The gay community took a real bashing after the elections, becoming the whipping boys and girls for an insanely disappointed and disillusioned Democratic party. After I got through banging my head slowly and repeatedly against a brick wall, I thought the opposite thing: where were the Protestant churches during the campaign, and the last two years of Bush’s first term, for that matter? How come our churches let our gay brothers and sisters put themselves out there without our unequivocal support and prophetic righteousness to equal the hateful self-righteousness of the conservatives? And I don’t mean a few courageous commentators or inveterate writers of letters to the editors, but churches — whole churches. Millions of Christians, loud and proud. When are the liberal denominations finally going to settle this hash and end the eternal assemblies and conferences? Does God have that much patience?

Enough people have spoken of the need for a new “religious left,” and I have nothing to add to the conversation. But about gay rights, this: Before we cross off all the red states and the people in ‘em as despicable homophobes, might we consider the subtle, and hopeful, difference between the true homophobe and the heterosexist?

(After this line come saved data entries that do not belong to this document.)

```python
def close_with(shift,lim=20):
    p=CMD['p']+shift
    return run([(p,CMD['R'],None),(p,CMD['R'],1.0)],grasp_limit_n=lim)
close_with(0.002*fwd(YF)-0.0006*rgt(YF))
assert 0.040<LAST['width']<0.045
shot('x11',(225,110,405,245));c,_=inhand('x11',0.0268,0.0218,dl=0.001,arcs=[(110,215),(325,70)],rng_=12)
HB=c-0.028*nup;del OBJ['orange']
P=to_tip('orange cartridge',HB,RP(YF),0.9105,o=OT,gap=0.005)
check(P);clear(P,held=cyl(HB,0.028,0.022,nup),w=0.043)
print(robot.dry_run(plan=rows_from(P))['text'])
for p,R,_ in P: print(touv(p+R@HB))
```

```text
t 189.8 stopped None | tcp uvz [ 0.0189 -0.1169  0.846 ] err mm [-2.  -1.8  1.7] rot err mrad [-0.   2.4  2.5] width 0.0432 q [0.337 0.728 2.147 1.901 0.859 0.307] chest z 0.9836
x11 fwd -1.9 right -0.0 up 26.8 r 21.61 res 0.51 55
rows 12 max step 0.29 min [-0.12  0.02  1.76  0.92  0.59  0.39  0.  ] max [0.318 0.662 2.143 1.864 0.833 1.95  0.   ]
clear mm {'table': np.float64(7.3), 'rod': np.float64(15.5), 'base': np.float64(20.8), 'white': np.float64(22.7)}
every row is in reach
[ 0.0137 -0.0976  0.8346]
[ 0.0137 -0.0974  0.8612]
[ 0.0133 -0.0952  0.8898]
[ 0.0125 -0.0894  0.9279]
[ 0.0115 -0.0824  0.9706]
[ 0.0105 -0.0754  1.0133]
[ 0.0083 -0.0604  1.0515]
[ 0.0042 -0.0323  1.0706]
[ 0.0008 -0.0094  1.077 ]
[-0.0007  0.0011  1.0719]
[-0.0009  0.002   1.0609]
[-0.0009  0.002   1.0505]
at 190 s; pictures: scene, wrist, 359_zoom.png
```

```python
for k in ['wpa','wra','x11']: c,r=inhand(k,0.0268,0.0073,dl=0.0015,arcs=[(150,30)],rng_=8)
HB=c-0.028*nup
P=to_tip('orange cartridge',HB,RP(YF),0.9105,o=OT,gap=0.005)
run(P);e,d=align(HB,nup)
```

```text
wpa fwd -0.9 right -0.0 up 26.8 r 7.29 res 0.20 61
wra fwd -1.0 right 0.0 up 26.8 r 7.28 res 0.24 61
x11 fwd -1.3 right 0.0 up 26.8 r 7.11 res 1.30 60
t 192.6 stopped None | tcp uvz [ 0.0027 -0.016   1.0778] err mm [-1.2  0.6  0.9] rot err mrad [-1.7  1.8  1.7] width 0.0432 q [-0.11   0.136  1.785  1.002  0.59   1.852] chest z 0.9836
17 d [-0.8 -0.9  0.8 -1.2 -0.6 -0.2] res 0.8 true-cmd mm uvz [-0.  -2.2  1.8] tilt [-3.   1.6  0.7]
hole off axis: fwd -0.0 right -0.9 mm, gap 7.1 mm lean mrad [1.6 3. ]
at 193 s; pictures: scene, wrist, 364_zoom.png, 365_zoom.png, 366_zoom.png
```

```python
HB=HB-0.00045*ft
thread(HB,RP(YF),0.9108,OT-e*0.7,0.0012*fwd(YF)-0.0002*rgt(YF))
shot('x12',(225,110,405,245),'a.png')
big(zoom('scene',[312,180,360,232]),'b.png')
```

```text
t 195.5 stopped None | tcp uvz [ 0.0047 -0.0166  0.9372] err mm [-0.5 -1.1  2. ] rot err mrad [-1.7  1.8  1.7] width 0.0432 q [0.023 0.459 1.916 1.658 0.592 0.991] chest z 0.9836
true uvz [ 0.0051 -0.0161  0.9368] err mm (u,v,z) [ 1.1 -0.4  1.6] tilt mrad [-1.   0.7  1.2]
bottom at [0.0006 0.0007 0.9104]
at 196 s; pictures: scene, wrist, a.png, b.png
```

True homophobia is probably incurable: it requires such repression,such projection, such disgust and hatred as to be a true pathology, and beyond the reach of casual intervention. My guess, however, is that the majority of those who refuse to support gay rights are heterosexist, and can be reformed. Heterosexism is more about privilege than repulsion — it has provided an easy bandwagon for lazy, comfortable heteros to jump on without being challenged, and hets have jumped… by the millions. The antidote to heterosexism is most often achieved when comfy, smug, privileged heterosexists become aware of — and accomodate, in the spiritual realm, the social realm and the realm of justice — the fact that lots of people they actually know, love, respect and need in their lives are queer.